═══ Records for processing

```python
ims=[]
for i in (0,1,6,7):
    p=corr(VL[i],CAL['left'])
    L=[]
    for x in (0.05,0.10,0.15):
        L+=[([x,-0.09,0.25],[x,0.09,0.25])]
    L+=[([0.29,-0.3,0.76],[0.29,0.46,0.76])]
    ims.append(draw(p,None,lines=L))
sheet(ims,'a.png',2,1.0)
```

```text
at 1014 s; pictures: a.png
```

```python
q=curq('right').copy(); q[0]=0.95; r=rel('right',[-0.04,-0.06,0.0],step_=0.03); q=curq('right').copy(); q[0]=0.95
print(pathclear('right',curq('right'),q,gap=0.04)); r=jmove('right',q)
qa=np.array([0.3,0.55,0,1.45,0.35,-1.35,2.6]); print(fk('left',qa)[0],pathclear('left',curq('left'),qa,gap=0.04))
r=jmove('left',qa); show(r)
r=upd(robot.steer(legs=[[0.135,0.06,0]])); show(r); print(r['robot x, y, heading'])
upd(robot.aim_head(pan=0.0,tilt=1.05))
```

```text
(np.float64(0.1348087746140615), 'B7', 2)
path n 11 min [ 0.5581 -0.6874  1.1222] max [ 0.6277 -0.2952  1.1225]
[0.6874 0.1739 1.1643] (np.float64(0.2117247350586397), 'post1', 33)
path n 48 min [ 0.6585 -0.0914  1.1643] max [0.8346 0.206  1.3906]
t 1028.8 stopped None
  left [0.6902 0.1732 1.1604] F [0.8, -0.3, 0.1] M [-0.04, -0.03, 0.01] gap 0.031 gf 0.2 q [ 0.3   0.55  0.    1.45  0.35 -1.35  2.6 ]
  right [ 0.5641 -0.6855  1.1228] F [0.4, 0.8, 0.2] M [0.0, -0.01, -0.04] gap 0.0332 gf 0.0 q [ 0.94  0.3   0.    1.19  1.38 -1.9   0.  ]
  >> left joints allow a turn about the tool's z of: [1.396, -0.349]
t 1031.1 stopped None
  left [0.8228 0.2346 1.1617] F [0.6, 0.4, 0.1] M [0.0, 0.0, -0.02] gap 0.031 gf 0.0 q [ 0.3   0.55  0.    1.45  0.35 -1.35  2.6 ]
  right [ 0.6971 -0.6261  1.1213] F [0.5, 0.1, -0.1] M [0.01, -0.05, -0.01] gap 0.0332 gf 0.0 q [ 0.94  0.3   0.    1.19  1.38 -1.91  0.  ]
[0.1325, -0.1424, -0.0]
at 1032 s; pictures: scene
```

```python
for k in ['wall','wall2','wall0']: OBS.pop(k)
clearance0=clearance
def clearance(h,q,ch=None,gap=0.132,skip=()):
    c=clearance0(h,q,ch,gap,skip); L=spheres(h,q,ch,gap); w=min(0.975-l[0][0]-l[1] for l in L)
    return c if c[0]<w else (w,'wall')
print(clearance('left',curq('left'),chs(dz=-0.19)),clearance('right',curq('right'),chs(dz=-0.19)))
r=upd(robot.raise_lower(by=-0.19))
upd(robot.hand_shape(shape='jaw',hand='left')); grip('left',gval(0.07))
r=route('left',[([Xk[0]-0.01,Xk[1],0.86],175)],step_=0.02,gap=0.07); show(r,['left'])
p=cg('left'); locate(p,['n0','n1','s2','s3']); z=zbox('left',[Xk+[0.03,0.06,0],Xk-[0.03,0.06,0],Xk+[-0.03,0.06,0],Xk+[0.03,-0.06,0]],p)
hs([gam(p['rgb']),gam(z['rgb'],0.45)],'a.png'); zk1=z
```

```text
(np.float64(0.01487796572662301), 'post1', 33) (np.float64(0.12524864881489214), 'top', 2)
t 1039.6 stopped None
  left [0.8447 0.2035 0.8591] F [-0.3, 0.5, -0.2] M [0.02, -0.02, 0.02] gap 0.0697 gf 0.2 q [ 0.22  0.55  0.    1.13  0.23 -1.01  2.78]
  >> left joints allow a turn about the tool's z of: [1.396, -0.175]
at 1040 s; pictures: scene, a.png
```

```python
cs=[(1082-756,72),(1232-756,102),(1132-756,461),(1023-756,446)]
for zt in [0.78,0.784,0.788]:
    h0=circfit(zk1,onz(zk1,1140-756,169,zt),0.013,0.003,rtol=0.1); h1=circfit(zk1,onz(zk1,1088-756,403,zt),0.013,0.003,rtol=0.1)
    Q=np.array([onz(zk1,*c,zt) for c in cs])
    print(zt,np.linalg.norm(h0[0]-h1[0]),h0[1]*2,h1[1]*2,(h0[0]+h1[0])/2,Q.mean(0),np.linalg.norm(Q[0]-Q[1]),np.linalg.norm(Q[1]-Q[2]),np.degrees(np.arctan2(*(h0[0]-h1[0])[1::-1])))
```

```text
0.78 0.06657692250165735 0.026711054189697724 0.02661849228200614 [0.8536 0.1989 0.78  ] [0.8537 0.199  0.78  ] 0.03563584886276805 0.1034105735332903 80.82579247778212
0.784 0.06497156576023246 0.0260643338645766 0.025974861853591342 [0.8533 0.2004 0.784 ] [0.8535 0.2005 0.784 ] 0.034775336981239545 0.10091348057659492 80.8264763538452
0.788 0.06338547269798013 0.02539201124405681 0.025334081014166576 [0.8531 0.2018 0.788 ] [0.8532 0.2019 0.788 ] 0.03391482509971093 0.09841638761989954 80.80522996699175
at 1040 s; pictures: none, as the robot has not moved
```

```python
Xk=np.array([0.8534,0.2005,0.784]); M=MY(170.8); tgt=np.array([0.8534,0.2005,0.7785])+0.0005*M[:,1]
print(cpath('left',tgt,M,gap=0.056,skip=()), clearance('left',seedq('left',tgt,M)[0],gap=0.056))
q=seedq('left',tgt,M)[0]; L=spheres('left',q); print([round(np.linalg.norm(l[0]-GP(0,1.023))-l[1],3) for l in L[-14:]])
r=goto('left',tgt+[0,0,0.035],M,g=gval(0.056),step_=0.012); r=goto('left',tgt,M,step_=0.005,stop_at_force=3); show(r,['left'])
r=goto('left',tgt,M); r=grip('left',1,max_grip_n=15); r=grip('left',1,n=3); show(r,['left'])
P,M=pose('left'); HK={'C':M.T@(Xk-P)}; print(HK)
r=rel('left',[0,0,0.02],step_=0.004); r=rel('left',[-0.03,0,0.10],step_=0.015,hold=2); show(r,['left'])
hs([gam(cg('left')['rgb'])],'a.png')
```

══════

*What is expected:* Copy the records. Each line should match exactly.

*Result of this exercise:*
```python
ims=[]
for i in (0,1,6,7):
    p=corr(VL[i],CAL['left'])
    L=[]
    for x in (0.05,0.10,0.15):
        L+=[([x,-0.09,0.25],[x,0.09,0.25])]
    L+=[([0.29,-0.3,0.76],[0.29,0.46,0.76])]
    ims.append(draw(p,None,lines=L))
sheet(ims,'a.png',2,1.0)
```

```text
at 1014 s; pictures: a.png
```

```python
q=curq('right').copy(); q[0]=0.95; r=rel('right',[-0.04,-0.06,0.0],step_=0.03); q=curq('right').copy(); q[0]=0.95
print(pathclear('right',curq('right'),q,gap=0.04)); r=jmove('right',q)
qa=np.array([0.3,0.55,0,1.45,0.35,-1.35,2.6]); print(fk('left',qa)[0],pathclear('left',curq('left'),qa,gap=0.04))
r=jmove('left',qa); show(r)
r=upd(robot.steer(legs=[[0.135,0.06,0]])); show(r); print(r['robot x, y, heading'])
upd(robot.aim_head(pan=0.0,tilt=1.05))
```

```text
(np.float64(0.1348087746140615), 'B7', 2)
path n 11 min [ 0.5581 -0.6874  1.1222] max [ 0.6277 -0.2952  1.1225]
[0.6874 0.1739 1.1643] (np.float64(0.2117247350586397), 'post1', 33)
path n 48 min [ 0.6585 -0.0914  1.1643] max [0.8346 0.206  1.3906]
t 1028.8 stopped None
  left [0.6902 0.1732 1.1604] F [0.8, -0.3, 0.1] M [-0.04, -0.03, 0.01] gap 0.031 gf 0.2 q [ 0.3   0.55  0.    1.45  0.35 -1.35  2.6 ]
  right [ 0.5641 -0.6855  1.1228] F [0.4, 0.8, 0.2] M [0.0, -0.01, -0.04] gap 0.0332 gf 0.0 q [ 0.94  0.3   0.    1.19  1.38 -1.9   0.  ]
  >> left joints allow a turn about the tool's z of: [1.396, -0.349]
t 1031.1 stopped None
  left [0.8228 0.2346 1.1617] F [0.6, 0.4, 0.1] M [0.0, 0.0, -0.02] gap 0.031 gf 0.0 q [ 0.3   0.55  0.    1.45  0.35 -1.35  2.6 ]
  right [ 0.6971 -0.6261  1.1213] F [0.5, 0.1, -0.1] M [0.01, -0.05, -0.01] gap 0.0332 gf 0.0 q [ 0.94  0.3   0.    1.19  1.38 -1.91  0.  ]
[0.1325, -0.1424, -0.0]
at 1032 s; pictures: scene
```

```python
for k in ['wall','wall2','wall0']: OBS.pop(k)
clearance0=clearance
def clearance(h,q,ch=None,gap=0.132,skip=()):
    c=clearance0(h,q,ch,gap,skip); L=spheres(h,q,ch,gap); w=min(0.975-l[0][0]-l[1] for l in L)
    return c if c[0]<w else (w,'wall')
print(clearance('left',curq('left'),chs(dz=-0.19)),clearance('right',curq('right'),chs(dz=-0.19)))
r=upd(robot.raise_lower(by=-0.19))
upd(robot.hand_shape(shape='jaw',hand='left')); grip('left',gval(0.07))
r=route('left',[([Xk[0]-0.01,Xk[1],0.86],175)],step_=0.02,gap=0.07); show(r,['left'])
p=cg('left'); locate(p,['n0','n1','s2','s3']); z=zbox('left',[Xk+[0.03,0.06,0],Xk-[0.03,0.06,0],Xk+[-0.03,0.06,0],Xk+[0.03,-0.06,0]],p)
hs([gam(p['rgb']),gam(z['rgb'],0.45)],'a.png'); zk1=z
```

```text
(np.float64(0.01487796572662301), 'post1', 33) (np.float64(0.12524864881489214), 'top', 2)
t 1039.6 stopped None
  left [0.8447 0.2035 0.8591] F [-0.3, 0.5, -0.2] M [0.02, -0.02, 0.02] gap 0.0697 gf 0.2 q [ 0.22  0.55  0.    1.13  0.23 -1.01  2.78]
  >> left joints allow a turn about the tool's z of: [1.396, -0.175]
at 1040 s; pictures: scene, a.png
```

```python
cs=[(1082-756,72),(1232-756,102),(1132-756,461),(1023-756,446)]
for zt in [0.78,0.784,0.788]:
    h0=circfit(zk1,onz(zk1,1140-756,169,zt),0.013,0.003,rtol=0.1); h1=circfit(zk1,onz(zk1,1088-756,403,zt),0.013,0.003,rtol=0.1)
    Q=np.array([onz(zk1,*c,zt) for c in cs])
    print(zt,np.linalg.norm(h0[0]-h1[0]),h0[1]*2,h1[1]*2,(h0[0]+h1[0])/2,Q.mean(0),np.linalg.norm(Q[0]-Q[1]),np.linalg.norm(Q[1]-Q[2]),np.degrees(np.arctan2(*(h0[0]-h1[0])[1::-1])))
```

```text
0.78 0.06657692250165735 0.026711054189697724 0.02661849228200614 [0.8536 0.1989 0.78  ] [0.8537 0.199  0.78  ] 0.03563584886276805 0.1034105735332903 80.82579247778212
0.784 0.06497156576023246 0.0260643338645766 0.025974861853591342 [0.8533 0.2004 0.784 ] [0.8535 0.2005 0.784 ] 0.034775336981239545 0.10091348057659492 80.8264763538452
0.788 0.06338547269798013 0.02539201124405681 0.025334081014166576 [0.8531 0.2018 0.788 ] [0.8532 0.2019 0.788 ] 0.03391482509971093 0.09841638761989954 80.80522996699175
at 1040 s; pictures: none, as the robot has not moved
```

```python
Xk=np.array([0.8534,0.2005,0.784]); M=MY(170.8); tgt=np.array([0.8534,0.2005,0.7785])+0.0005*M[:,1]
print(cpath('left',tgt,M,gap=0.056,skip=()), clearance('left',seedq('left',tgt,M)[0],gap=0.056))
q=seedq('left',tgt,M)[0]; L=spheres('left',q); print([round(np.linalg.norm(l[0]-GP(0,1.023))-l[1],3) for l in L[-14:]])
r=goto('left',tgt+[0,0,0.035],M,g=gval(0.056),step_=0.012); r=goto('left',tgt,M,step_=0.005,stop_at_force=3); show(r,['left'])
r=goto('left',tgt,M); r=grip('left',1,max_grip_n=15); r=grip('left',1,n=3); show(r,['left'])
P,M=pose('left'); HK={'C':M.T@(Xk-P)}; print(HK)
r=rel('left',[0,0,0.02],step_=0.004); r=rel('left',[-0.03,0,0.10],step_=0.015,hold=2); show(r,['left'])
hs([gam(cg('left')['rgb'])],'a.png')
```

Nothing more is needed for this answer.